Robert Borosage is asking the question a lot of us have been asking since we elected Tricky Dick, Ronnie Rayguns, and The Chimp twice each.
Congress is about to pass an additional $32 billion to pay for the war In Afghanistan. It will have overwhelming bipartisan support, with legislators eager to display their fealty to the troops in an election year.
At the same time, the Congress is struggling with a $23 billion bill to forestall the layoff of nearly 300,000 teachers next year, championed by Sen. Tom Harkin and Rep. George Miller. This faces a Republican filibuster and the opposition of many blue Dog Democrats, who argue that it shouldn't be considered emergency spending. (Harkin has now given up on passing it in the Senate directly.
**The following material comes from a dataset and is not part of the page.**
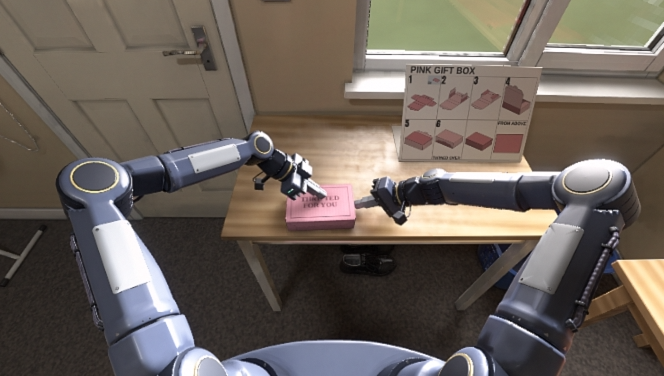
The only hope is that the House will pass it as part of the military supplemental and perhaps then the Senators will swallow it.)
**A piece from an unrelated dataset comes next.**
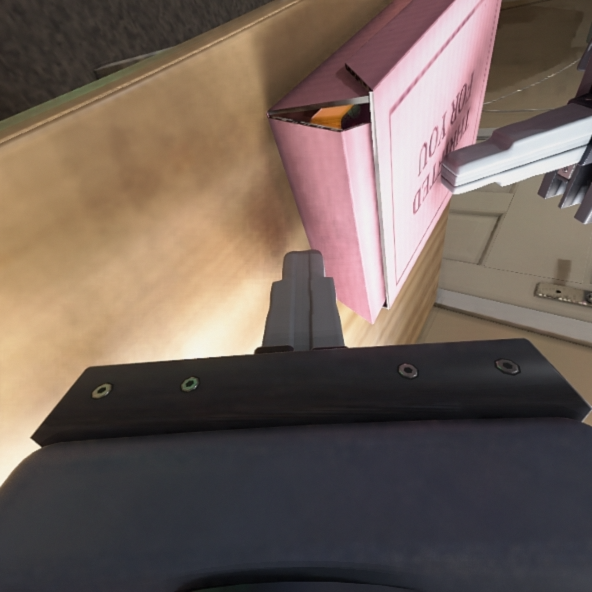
What kind of country are we? In the worst economic recession in 70 years, competitive industrial nations must choose their priorities-what gets saved, what must be sacrificed. No sensible leadership would choose to make children-particularly the children of working and poor families-pay the cost of the downturn.
The damage is already being done. Hawaii has gone to a four-day school week; districts in Kansas are headed there. Detroit is closing more than 40 schools. Kansas City wants to shutter more than 50% of its school buildings.
Indiana and Arizona have eliminated free all-day kindergarten. One third of districts are considering eliminating summer school this year. Nearly two-thirds anticipate increasing class size next year. Classes may reach 35 students in Chicago elementary schools.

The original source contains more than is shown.